2. The Verdict: Images are the Primary Culprit
This is the most significant finding of the paper. When they ran the Causal Mediation Analysis, they compared the impact of the Image Encoder versus the Text Encoder.

Let’s look closely at Figure 5, specifically panels (a) and (b).
- Panel (a) - Image Module: When the researchers intervened on the image module (masking gender), the Direct Effect (DE) drops significantly, and the Indirect Effect (IE) rises as they include more layers. This means the image encoder layers are actively mediating a large portion of the bias.
- Panel (b) - Text Module: The effects here are much smaller (note the scale of the Y-axis).
The Quantified Difference: On the MSCOCO dataset, image features accounted for approximately 33% of the bias, whereas text features only accounted for 13%.
Why? The authors suggest that because the text input in object detection is often just a list of words (e.g., “teddy bear . handbag . fork”), the semantic structure is simple. Images, however, contain rich, complex pixel data where gender cues are deeply entangled with object cues.
3. The Deep Fusion Module
The researchers also analyzed the Deep Fusion encoder, where image and text features interact. They found that even though this module doesn’t extract features directly from raw inputs, the interaction process generates a massive amount of bias—accounting for about 56% of the contributions found in the encoders.
4. Do Vision and Language Agree?
A critical question in multimodal learning is whether the vision part and the language part of the model are fighting each other or reinforcing each other.

Figure 6 shows the results of intervening on Language (L), Vision (V), and both (L+V).
- The Red Line (L+V) shows the highest bias score when layers are fixed (meaning no intervention), and it drops the most when interventions are applied.
- The fact that combining them reduces bias more than either alone suggests that the biases are aligned. The text and image encoders are “conspiring” to reinforce the same gender stereotypes.
Mitigation: Fixing the Source
Since the causal analysis proved that the Image Encoder is the biggest contributor to bias, the authors proposed a targeted mitigation strategy called ImageFair.
The Strategy: “Blurring” Gender
Instead of retraining the whole model (which is expensive) or just changing text prompts (which is ineffective), they modified the Image Encoder pipeline:
- Face Detection: They integrated a lightweight network (MTCNN) to find faces in the input image.
- Gender Classification: They used MobileNet to classify the gender of the face.
- The Swap: If a male face is detected, they blend it with a “counterfactual” female face (and vice versa).
This process “blurs” the gender features in the image representation before the model can form a biased association.
Did it work?
The results were impressive.

As shown in Table 2:
- GLIP (Original): Bias score of 1.434 on MSCOCO.
- GLIP_TextFair: Reduced bias by ~7.8%.
- GLIP_ImageFair: Reduced bias by ~22.03%.
Crucially, look at the AP (Average Precision) column.
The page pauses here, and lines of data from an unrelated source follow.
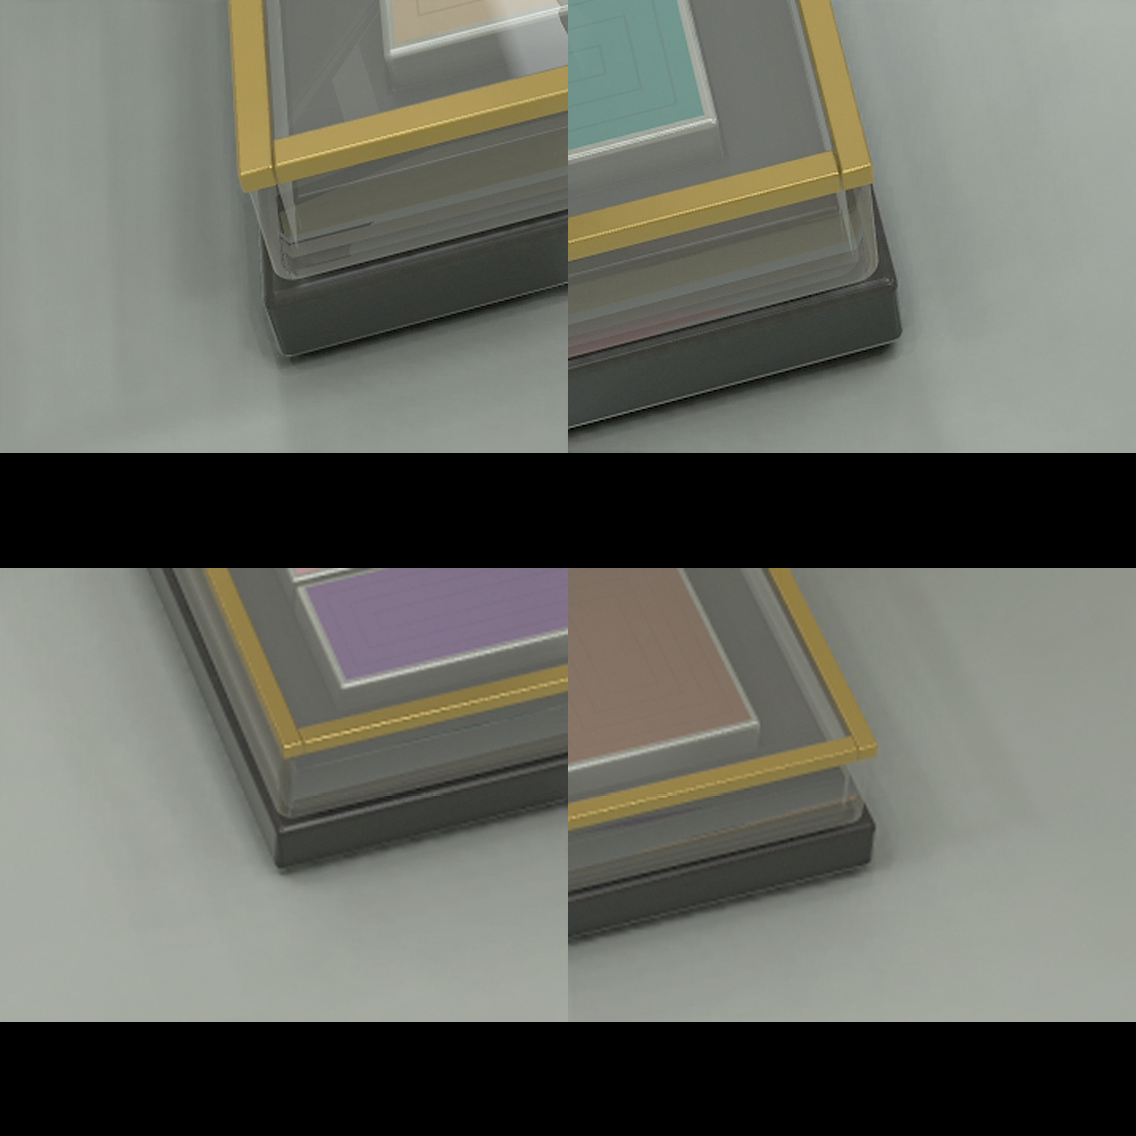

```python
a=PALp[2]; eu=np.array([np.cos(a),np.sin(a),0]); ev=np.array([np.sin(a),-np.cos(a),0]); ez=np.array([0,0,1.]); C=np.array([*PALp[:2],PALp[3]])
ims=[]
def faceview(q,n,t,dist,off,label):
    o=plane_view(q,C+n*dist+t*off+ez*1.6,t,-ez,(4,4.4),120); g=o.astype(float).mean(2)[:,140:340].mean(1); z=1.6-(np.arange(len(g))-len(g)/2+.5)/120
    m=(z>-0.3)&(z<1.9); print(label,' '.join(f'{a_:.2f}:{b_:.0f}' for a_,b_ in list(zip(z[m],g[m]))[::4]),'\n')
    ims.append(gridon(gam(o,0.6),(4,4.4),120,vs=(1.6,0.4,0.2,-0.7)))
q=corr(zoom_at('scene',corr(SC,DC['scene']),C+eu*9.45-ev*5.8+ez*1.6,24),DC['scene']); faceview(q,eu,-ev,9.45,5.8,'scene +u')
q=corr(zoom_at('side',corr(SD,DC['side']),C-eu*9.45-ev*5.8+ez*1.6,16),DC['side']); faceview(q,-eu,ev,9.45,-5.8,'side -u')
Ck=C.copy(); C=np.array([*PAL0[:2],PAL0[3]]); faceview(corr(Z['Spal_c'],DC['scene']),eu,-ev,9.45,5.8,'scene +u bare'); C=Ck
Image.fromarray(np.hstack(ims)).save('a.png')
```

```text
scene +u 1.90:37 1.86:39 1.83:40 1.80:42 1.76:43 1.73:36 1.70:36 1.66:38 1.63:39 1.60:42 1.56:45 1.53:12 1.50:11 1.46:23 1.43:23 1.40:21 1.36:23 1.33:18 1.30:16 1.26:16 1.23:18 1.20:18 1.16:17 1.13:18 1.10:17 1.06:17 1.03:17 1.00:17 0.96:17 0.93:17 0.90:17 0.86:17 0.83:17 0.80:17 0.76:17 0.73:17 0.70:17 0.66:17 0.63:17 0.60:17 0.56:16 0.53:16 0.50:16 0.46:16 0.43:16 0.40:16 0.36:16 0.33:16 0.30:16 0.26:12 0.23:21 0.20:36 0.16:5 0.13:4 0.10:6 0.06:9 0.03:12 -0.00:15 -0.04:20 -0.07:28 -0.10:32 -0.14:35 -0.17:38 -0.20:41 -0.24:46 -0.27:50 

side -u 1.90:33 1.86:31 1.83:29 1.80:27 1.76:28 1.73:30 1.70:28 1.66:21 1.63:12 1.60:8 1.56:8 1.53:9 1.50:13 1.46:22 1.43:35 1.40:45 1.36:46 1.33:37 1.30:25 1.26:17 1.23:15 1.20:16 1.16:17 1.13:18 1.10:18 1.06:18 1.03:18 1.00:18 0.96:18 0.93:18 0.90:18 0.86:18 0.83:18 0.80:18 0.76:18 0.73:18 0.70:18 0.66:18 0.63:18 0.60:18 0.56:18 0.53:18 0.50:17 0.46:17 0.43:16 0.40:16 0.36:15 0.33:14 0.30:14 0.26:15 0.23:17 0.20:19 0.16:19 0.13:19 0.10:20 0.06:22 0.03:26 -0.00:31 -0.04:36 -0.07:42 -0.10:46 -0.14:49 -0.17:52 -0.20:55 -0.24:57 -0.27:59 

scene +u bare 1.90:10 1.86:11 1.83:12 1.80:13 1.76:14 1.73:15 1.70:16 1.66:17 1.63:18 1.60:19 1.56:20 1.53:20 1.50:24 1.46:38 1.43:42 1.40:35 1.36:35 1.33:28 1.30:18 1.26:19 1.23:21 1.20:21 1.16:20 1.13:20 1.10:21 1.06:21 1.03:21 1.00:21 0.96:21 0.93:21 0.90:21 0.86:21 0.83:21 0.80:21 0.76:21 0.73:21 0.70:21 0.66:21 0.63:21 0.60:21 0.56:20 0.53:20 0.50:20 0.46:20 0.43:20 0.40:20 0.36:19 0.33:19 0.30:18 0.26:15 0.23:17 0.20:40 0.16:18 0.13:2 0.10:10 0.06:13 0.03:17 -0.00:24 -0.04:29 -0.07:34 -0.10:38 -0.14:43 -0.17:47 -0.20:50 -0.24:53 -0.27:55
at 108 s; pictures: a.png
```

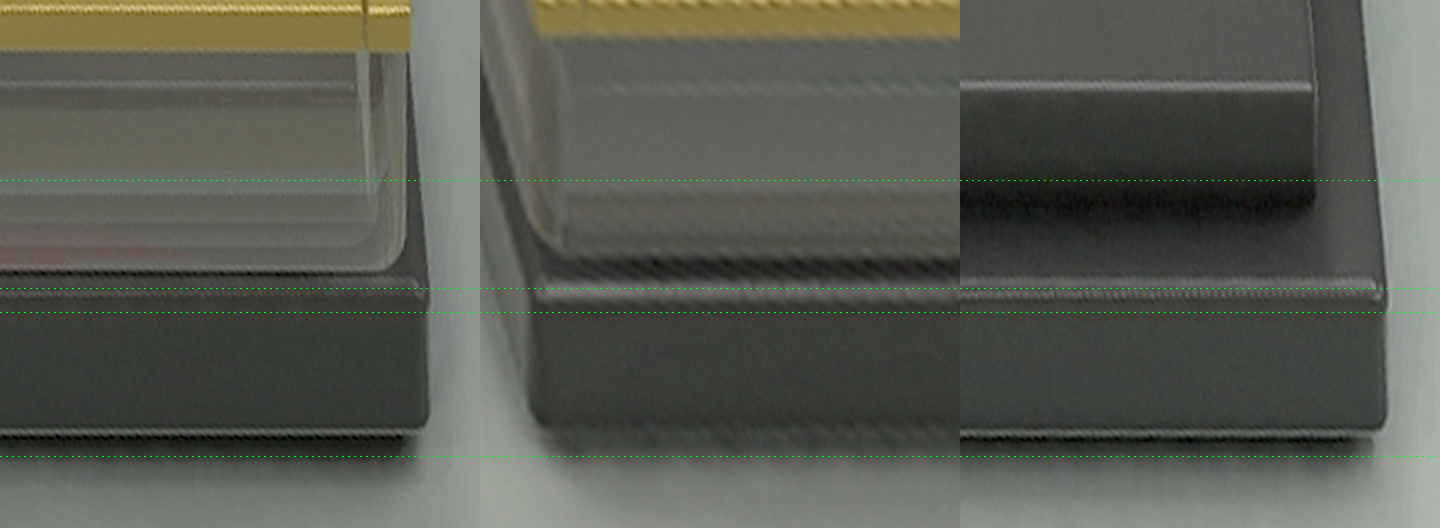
The performance dropped very slightly (from 46.6 to 46.2). This indicates that the model became significantly fairer without losing its ability to detect objects accurately.
Conclusion and Implications
This research paper provides a crucial step forward in responsible AI. By moving beyond “black box” testing and using Causal Mediation Analysis, the authors demonstrated that images speak louder than words when it comes to bias in Vision-Language Models.
Key Takeaways:
- Traceability Matters: We can mathematically trace which layers and modalities are generating bias.
- Vision is Dominant: In object detection tasks, the visual features carry the bulk of the gender/object correlation.
- Targeted Mitigation: Because we know where the bias is (the Image Encoder), we can fix it efficiently (blurring gender faces) without breaking the rest of the model.
This framework is not limited to gender bias. The authors note that it could be adapted for age, race, or other societal biases, provided we have the right data. As we continue to integrate Multimodal AI into society, tools like this will be essential for ensuring these systems are fair and equitable.